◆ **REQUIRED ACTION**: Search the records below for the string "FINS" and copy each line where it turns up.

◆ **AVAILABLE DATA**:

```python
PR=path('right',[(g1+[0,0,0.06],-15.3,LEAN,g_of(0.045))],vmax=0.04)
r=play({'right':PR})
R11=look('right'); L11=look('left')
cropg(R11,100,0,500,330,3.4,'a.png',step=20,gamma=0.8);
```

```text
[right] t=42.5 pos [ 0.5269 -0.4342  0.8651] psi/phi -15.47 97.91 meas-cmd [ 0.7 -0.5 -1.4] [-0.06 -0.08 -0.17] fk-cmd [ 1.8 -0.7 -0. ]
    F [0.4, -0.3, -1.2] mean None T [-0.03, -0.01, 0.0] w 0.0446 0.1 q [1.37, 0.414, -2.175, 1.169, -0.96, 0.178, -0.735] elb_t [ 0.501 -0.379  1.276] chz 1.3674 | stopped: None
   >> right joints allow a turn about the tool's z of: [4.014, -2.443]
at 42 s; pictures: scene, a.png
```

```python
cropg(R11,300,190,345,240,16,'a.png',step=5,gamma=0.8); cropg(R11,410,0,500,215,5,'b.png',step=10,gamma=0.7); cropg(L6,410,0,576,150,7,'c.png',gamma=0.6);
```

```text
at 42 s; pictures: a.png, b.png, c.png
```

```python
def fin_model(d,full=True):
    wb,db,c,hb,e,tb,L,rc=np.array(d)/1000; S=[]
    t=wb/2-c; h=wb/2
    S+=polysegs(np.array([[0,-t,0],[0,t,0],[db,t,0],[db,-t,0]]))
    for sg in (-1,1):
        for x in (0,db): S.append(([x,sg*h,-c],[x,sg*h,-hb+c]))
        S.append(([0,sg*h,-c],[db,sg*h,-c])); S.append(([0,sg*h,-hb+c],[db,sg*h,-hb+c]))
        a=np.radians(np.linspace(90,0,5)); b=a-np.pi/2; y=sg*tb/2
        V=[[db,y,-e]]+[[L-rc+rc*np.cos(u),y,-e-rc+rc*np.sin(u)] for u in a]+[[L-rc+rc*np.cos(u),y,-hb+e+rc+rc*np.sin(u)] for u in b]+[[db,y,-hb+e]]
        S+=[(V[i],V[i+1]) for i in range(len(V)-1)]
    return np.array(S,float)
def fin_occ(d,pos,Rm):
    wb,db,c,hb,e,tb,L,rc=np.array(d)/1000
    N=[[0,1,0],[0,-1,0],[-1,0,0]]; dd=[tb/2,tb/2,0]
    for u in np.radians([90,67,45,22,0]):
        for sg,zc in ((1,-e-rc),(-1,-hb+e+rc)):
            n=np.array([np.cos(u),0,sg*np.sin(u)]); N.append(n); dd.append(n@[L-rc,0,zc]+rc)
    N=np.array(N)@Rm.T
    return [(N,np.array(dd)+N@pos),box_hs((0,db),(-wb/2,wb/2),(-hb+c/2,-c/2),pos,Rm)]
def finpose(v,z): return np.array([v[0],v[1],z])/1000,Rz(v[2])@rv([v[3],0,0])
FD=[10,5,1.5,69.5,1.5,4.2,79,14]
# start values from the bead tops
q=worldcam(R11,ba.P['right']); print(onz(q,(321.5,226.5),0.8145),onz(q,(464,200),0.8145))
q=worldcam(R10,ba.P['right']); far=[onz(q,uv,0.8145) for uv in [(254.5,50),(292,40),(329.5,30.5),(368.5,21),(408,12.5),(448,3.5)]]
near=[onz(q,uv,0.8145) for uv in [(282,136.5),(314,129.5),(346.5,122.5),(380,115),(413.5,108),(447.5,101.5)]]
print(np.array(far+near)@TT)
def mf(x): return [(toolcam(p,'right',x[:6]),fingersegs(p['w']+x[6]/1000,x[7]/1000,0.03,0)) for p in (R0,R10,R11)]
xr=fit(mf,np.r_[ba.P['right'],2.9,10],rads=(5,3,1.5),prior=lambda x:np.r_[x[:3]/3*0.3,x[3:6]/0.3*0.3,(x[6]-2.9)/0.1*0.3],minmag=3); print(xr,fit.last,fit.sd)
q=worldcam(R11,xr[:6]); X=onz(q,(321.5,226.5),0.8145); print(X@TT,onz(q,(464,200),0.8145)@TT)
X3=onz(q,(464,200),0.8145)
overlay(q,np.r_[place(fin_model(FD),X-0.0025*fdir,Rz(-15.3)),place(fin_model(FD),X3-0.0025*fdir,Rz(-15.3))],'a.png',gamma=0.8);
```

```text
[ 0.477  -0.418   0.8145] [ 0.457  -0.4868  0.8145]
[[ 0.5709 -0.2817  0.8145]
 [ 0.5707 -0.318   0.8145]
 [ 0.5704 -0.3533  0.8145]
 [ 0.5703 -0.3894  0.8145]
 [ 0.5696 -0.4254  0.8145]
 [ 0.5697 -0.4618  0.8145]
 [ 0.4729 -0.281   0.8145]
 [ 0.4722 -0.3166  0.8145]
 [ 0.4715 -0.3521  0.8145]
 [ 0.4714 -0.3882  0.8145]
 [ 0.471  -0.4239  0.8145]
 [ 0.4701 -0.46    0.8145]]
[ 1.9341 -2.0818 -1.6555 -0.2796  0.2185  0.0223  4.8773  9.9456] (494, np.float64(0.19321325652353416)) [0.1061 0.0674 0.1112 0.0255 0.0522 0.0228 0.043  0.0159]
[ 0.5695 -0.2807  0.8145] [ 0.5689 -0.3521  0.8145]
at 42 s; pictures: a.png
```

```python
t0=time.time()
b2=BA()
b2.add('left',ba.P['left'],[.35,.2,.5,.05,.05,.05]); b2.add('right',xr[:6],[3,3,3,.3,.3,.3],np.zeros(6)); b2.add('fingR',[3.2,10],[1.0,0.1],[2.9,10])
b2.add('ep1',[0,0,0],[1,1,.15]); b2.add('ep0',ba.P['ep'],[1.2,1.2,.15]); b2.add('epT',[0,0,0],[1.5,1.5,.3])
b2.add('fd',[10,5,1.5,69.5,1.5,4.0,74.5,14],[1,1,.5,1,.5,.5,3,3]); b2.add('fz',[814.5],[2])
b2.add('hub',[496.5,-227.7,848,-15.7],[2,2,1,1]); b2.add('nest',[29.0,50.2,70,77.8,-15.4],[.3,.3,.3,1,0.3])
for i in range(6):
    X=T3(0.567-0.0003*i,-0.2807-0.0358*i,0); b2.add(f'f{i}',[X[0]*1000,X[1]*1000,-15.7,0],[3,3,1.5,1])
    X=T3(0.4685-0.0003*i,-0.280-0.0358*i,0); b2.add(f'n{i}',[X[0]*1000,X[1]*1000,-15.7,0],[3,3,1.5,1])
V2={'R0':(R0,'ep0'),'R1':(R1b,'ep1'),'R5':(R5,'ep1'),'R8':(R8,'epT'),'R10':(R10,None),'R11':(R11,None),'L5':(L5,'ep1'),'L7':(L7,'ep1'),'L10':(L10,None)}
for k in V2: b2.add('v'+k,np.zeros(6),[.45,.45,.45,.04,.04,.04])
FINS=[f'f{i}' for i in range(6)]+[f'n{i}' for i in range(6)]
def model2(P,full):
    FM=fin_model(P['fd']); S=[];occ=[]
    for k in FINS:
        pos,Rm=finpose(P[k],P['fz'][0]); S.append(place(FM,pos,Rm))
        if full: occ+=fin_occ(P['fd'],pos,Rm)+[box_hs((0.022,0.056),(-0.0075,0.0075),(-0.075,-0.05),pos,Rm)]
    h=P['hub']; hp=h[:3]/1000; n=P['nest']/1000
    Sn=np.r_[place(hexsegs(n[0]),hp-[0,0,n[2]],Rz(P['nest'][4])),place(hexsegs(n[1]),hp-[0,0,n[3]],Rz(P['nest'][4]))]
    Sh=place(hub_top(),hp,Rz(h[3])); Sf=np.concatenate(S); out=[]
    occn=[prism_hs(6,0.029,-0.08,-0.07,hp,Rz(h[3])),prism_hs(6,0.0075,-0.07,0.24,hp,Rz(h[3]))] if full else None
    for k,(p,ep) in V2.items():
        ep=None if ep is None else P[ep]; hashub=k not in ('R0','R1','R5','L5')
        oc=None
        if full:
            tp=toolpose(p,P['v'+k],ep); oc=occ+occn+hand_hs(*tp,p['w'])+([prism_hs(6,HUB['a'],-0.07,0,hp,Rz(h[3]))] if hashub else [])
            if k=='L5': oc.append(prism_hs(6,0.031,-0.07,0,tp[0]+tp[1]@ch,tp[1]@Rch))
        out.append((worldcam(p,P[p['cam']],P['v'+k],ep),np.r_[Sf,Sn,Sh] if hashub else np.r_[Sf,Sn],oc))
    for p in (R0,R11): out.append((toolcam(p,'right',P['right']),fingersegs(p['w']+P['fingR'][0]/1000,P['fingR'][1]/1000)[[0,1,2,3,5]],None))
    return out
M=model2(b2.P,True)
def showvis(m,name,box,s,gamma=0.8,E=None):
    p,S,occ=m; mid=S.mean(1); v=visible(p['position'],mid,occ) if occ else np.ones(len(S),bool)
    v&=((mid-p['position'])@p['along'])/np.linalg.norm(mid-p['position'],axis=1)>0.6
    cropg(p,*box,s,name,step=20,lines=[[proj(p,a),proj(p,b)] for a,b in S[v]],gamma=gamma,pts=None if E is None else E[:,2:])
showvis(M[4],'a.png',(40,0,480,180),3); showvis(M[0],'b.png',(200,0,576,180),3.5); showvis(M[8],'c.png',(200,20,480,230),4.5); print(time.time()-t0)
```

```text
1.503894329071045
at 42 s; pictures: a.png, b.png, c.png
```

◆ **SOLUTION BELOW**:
FINS=[f'f{i}' for i in range(6)]+[f'n{i}' for i in range(6)]
    for k in FINS:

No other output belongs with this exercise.